Lost Your Mum? How To Sail Through Mother’s Day…Via Catharsis

Mother’s Day is a special time of the year...and it arrives soon! If you have lost your mother, here's help on coping with the pain.

Mother’s Day is a special time of the year…and it arrives soon – on Sunday, May 13th this year! If you have lost your mother, here’s help on coping with the pain.

For those who have mothers, everyday is a Mother’s Day. One day is just not enough to celebrate your mother; still, the second Sunday of May every year is devoted to HER honour – since she is second only to God. But what about those whose mothers have merged with the Divine?

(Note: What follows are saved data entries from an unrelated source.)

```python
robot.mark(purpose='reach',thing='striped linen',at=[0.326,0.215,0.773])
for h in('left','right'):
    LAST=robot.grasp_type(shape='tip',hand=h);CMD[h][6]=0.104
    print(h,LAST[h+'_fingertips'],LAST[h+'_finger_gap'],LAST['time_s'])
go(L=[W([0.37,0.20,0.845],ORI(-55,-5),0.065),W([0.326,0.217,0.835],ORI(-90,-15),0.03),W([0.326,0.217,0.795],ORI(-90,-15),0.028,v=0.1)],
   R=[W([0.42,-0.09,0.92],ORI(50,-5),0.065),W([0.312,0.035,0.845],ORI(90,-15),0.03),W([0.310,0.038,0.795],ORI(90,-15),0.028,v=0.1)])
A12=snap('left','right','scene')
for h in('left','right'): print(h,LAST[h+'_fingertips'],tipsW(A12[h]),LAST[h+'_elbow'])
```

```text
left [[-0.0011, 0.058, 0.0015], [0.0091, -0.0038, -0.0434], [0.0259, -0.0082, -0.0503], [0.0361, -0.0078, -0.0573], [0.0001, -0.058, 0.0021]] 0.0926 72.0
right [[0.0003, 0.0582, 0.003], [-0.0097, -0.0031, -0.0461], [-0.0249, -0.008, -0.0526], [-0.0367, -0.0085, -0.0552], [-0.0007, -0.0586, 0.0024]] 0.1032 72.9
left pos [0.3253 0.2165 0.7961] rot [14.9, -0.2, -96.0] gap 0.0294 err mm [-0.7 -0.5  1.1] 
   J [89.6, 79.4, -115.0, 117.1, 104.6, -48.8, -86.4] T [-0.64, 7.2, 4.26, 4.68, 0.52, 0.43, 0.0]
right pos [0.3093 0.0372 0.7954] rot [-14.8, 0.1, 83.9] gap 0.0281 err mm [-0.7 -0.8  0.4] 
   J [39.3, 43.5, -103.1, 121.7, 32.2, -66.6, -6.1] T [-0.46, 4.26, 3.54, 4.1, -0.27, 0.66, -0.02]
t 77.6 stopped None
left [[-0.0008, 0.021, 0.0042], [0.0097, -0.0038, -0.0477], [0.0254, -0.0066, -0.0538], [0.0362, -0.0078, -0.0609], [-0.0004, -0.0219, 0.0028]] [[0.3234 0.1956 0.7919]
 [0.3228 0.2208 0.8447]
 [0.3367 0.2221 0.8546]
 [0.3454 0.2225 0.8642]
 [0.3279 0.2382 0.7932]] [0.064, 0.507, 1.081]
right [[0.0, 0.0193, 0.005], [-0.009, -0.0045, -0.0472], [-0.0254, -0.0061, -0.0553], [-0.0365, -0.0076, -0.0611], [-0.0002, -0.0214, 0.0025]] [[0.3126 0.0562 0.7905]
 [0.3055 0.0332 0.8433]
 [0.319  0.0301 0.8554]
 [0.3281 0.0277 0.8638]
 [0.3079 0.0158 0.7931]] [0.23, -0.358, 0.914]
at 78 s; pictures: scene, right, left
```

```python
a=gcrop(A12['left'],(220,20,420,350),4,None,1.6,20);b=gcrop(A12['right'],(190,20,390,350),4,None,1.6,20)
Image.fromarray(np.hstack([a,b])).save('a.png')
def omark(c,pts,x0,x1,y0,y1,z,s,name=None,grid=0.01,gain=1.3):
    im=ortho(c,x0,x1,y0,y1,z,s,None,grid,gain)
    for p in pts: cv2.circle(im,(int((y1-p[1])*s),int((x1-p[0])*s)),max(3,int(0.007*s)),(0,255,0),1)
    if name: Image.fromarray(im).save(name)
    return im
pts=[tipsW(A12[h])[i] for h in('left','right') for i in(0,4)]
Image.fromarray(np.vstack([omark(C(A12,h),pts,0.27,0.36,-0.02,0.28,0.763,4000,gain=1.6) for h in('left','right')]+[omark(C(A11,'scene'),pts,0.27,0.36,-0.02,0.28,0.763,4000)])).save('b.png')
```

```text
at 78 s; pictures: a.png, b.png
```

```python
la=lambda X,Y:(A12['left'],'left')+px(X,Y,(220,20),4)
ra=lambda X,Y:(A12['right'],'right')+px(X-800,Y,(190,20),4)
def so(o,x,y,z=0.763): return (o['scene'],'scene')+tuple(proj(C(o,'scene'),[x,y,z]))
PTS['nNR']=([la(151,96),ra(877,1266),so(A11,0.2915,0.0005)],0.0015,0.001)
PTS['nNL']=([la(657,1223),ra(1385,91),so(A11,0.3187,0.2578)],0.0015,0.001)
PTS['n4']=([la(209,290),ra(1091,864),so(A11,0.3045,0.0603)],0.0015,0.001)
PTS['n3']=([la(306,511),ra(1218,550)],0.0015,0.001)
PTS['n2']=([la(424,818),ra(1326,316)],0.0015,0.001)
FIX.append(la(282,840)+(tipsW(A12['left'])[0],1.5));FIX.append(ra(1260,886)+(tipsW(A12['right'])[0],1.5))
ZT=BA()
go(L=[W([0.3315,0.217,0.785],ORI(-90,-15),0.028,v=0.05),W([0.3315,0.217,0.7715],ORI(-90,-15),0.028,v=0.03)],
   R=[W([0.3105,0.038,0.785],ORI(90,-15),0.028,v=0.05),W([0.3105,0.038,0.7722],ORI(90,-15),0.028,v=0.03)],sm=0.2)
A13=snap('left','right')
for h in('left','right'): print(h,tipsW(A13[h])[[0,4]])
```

“My heart falls apart, my body trembles when I see the markets full of flowers, chocolates, greeting cards, etc. I know Mom is no longer there; it has been ten years now, but the pain will always come alive whenever I see such celebration of motherhood,” asserts Saniya Malhotra, my former colleague and a close friend. I am so attached to my mother, and I almost lost her to a breast tumour in 2006…Thus, I know how unbearable it is to be away from a parent – life-long. I can very well relate to Saniya’s pain.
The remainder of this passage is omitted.